Posted by: Iris | Apr 11, 2007 7:58:24 PM
a) Sounds like the version my dad taught me from the Chad Mitchell Trio (that may bring back memories).
b) When my parents made their first Pesach, my mother wanted to serve stuffed cabbage at the Seder. My grandmother insisted that was against the law. The issue was finally clarified by my great-grandmother, who simply said: "Cabbage was not available in Poland at Pesach-time." This is how traditions are born. Needless to say, my mother's Pesach stuffed cabbage has been served ever since.
Posted by: Elisha | Apr 11, 2007 8:55:44 PM
Oh, I just loooove those Pesach "traditions", Elisha. We don't eat so many foods because my grandmother says they didn't eat them in Europe. I can't wait to break those traditions.

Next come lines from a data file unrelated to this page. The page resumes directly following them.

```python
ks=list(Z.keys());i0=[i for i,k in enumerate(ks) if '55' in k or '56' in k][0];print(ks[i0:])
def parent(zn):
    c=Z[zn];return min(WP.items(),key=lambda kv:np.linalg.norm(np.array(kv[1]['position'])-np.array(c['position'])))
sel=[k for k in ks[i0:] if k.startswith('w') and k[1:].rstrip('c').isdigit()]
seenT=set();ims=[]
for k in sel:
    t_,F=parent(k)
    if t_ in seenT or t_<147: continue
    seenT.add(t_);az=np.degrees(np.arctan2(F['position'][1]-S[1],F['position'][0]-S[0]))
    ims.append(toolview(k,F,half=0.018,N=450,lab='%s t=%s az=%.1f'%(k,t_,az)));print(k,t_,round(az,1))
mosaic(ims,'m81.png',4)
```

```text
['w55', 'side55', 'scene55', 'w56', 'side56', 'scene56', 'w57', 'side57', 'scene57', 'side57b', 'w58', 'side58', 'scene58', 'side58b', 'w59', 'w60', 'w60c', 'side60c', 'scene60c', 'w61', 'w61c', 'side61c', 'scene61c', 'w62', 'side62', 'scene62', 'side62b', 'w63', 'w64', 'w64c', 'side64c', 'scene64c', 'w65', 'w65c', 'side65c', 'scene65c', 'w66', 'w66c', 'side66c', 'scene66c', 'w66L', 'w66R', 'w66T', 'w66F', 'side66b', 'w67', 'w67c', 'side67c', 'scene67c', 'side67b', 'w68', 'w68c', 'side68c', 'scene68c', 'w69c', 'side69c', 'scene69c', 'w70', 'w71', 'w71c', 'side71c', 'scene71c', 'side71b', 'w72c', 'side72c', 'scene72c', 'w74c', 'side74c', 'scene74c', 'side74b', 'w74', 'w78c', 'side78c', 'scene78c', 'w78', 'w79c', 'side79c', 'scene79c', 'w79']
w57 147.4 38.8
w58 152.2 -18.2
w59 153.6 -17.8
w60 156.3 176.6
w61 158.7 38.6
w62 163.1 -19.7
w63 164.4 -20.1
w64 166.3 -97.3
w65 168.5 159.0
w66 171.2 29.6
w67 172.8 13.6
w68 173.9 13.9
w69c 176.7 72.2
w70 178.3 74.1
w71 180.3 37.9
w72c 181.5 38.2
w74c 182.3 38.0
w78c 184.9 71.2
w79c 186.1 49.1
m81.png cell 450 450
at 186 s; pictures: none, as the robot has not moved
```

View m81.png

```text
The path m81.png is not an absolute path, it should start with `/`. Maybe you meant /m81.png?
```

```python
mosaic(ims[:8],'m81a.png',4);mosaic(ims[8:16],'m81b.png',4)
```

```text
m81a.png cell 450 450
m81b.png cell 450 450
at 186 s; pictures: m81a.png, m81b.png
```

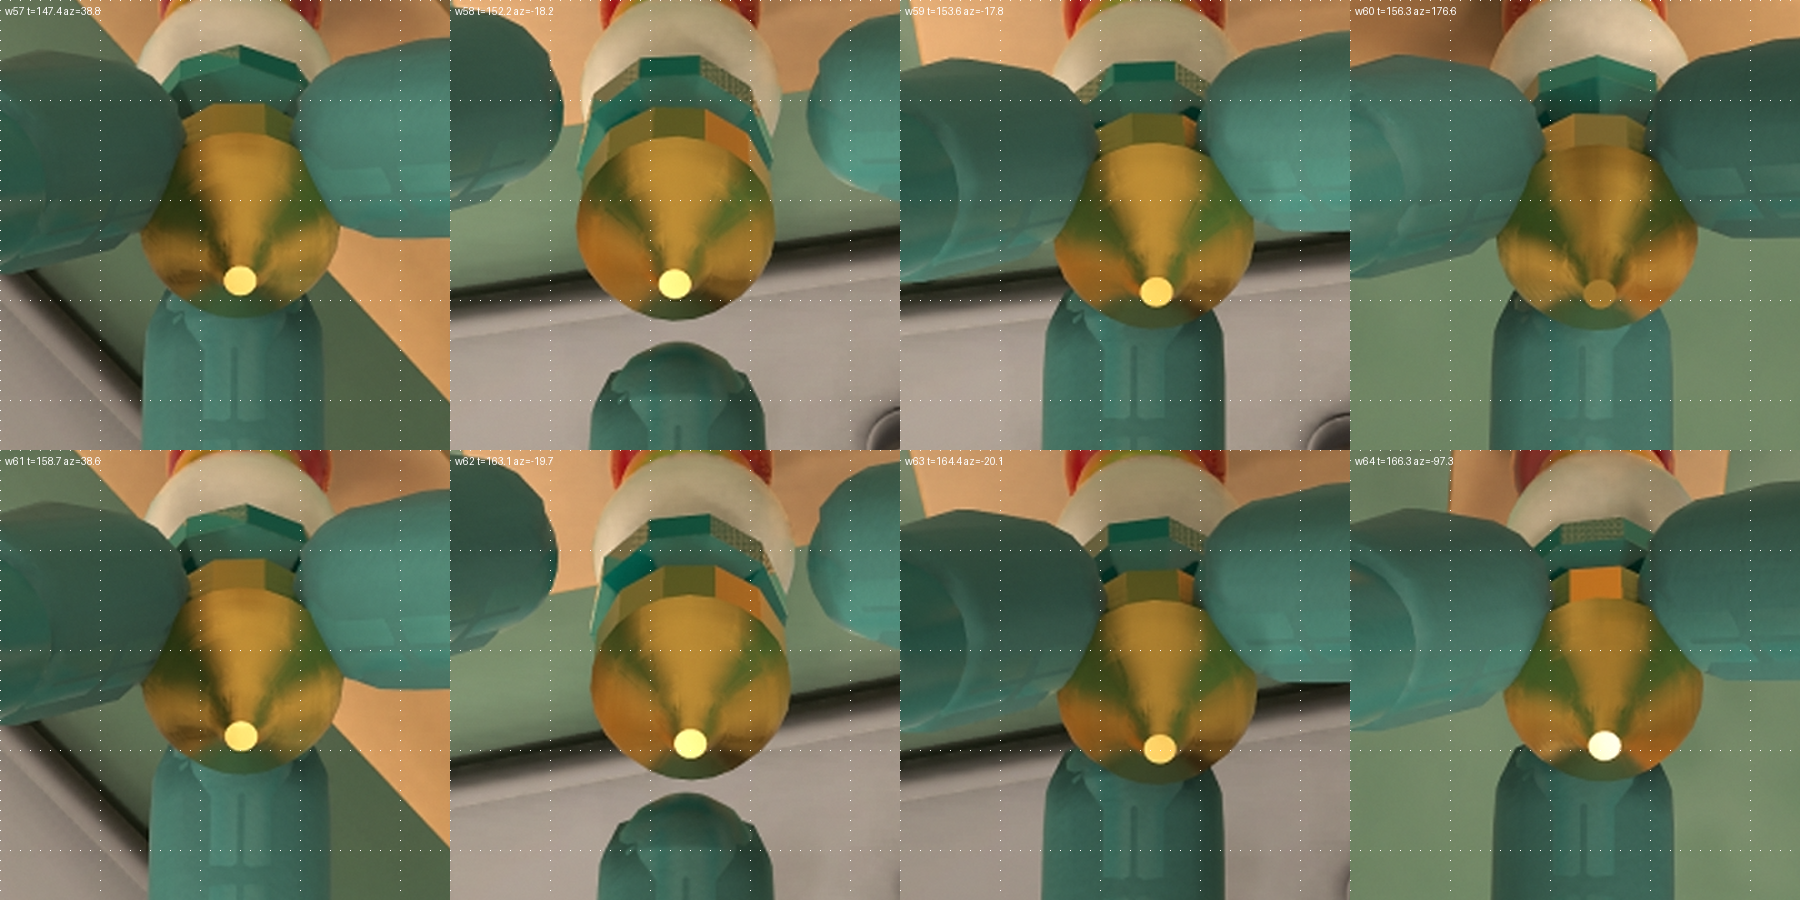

Posted by: SaraK | Apr 11, 2007 10:27:42 PM
Great idea, preserving family memories on ye olde blogge. I just posted one of my own. (The link doesn't show up here, for some odd reason, so here it is.
Posted by: Shira Salamone | Apr 12, 2007 3:04:05 AM
The enemy ship is alternately Turkish, English, French, Spanish or even Mongol (did they even have ships?).
The term "kamikaze" comes from the "divine winds" that prevented a pair of seaborne Mongol invasions of Japan.